The alleged finding of human remains, designated San Geronimo, in 1853 was regarded as confirming of an incident recorded by a Spanish Benedictine named Diego de Haedo, who published a topographical history of Algiers in 1612. Haedo sets forth the legend that a young Arab who had embraced Christianity and had been baptized with the name of Geronimo (Jerome) was captured by a Moorish corsair in 1569 and taken to Algiers.

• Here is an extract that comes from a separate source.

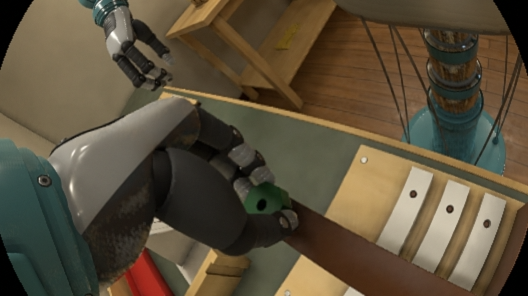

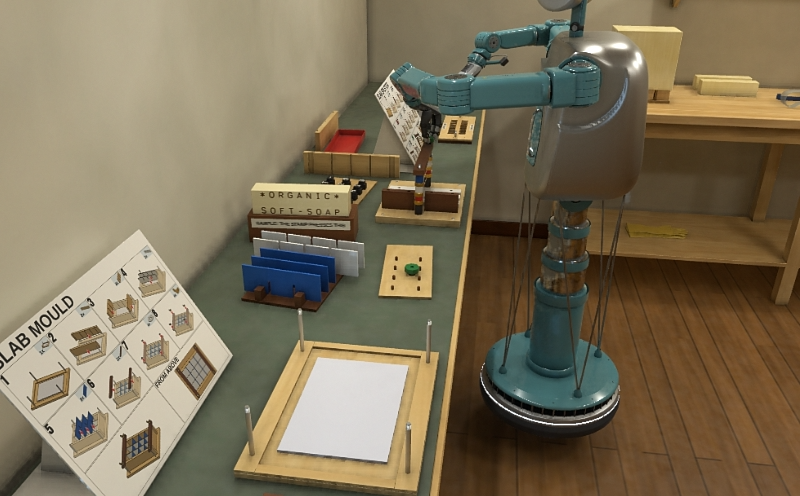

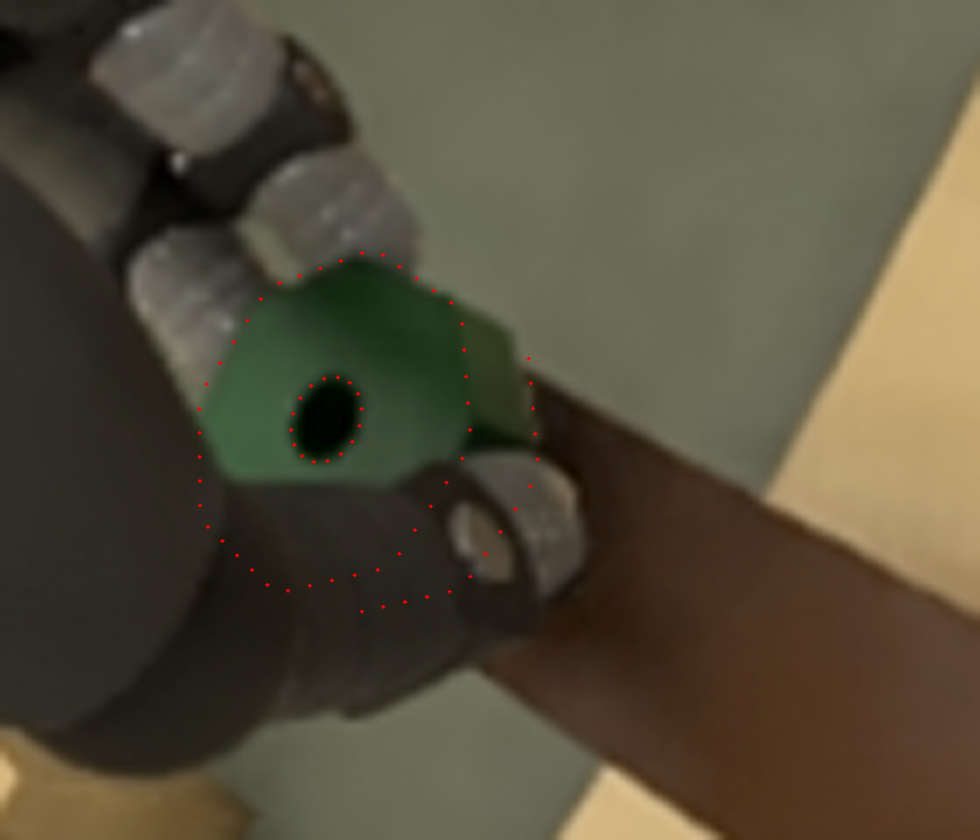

The Arabs endeavoured to induce Geronimo to renounce Christianity, but as he steadfastly refused to do so, he was condemned to death. Bound hand and foot, he was thrown alive into a mould in which a block of concrete was about to be made. The block containing his body was built into an angle of the Fort of the Twenty-four Hours, then under construction. According to Samuel M. Zwemer, in 1853 the Fort of the Twenty-four Hours was demolished, and, in the very angle specified by Haedo, the skeleton of Geronimo was found. The bones were interred at St. Philippe, now the Ketchaoua Mosque. Liquid plaster of Paris was run into the mould left by the saint's body, creating a perfect model showing the features of the youth, the cords which bound him, and even the texture of his clothing. This model was said to be held in the museum formerly at Parc du Galland, Mustapha Superior, Algiers.